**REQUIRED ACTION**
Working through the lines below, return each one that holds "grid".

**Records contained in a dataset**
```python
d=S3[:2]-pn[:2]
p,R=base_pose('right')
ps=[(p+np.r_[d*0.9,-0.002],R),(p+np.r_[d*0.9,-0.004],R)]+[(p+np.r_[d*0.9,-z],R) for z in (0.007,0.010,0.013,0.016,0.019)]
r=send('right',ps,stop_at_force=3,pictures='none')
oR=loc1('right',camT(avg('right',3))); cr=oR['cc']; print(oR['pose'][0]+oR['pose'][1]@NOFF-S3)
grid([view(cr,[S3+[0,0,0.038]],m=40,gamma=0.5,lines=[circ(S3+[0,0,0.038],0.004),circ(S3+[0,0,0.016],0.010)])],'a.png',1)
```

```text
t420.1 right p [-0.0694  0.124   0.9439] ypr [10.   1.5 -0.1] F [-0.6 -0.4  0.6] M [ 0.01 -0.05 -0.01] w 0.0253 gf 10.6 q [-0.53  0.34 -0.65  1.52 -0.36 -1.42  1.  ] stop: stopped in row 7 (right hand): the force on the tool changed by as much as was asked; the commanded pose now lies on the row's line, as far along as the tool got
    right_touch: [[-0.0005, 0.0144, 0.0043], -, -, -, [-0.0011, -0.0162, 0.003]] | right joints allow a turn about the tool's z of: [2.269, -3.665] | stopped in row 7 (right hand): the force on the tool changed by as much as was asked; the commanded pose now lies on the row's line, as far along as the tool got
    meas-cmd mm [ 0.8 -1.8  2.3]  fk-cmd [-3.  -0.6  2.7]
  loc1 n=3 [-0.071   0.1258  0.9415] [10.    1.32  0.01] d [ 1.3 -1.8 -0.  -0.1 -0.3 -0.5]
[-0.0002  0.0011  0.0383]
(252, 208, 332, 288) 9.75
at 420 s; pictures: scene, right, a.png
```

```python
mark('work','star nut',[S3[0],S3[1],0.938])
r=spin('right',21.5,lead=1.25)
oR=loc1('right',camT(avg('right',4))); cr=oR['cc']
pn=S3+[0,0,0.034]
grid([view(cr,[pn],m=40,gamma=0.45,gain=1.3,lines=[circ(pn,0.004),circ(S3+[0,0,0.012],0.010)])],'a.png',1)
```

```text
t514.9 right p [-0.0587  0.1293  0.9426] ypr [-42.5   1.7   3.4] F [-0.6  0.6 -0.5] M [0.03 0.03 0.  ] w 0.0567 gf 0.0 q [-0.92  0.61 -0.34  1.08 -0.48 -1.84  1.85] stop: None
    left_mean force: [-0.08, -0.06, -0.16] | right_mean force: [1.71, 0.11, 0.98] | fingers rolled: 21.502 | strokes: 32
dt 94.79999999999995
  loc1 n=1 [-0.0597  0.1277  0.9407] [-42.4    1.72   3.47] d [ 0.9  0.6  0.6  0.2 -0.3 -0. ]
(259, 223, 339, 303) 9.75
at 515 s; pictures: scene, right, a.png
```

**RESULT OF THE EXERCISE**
grid([view(cr,[S3+[0,0,0.038]],m=40,gamma=0.5,lines=[circ(S3+[0,0,0.038],0.004),circ(S3+[0,0,0.016],0.010)])],'a.png',1)
grid([view(cr,[pn],m=40,gamma=0.45,gain=1.3,lines=[circ(pn,0.004),circ(S3+[0,0,0.012],0.010)])],'a.png',1)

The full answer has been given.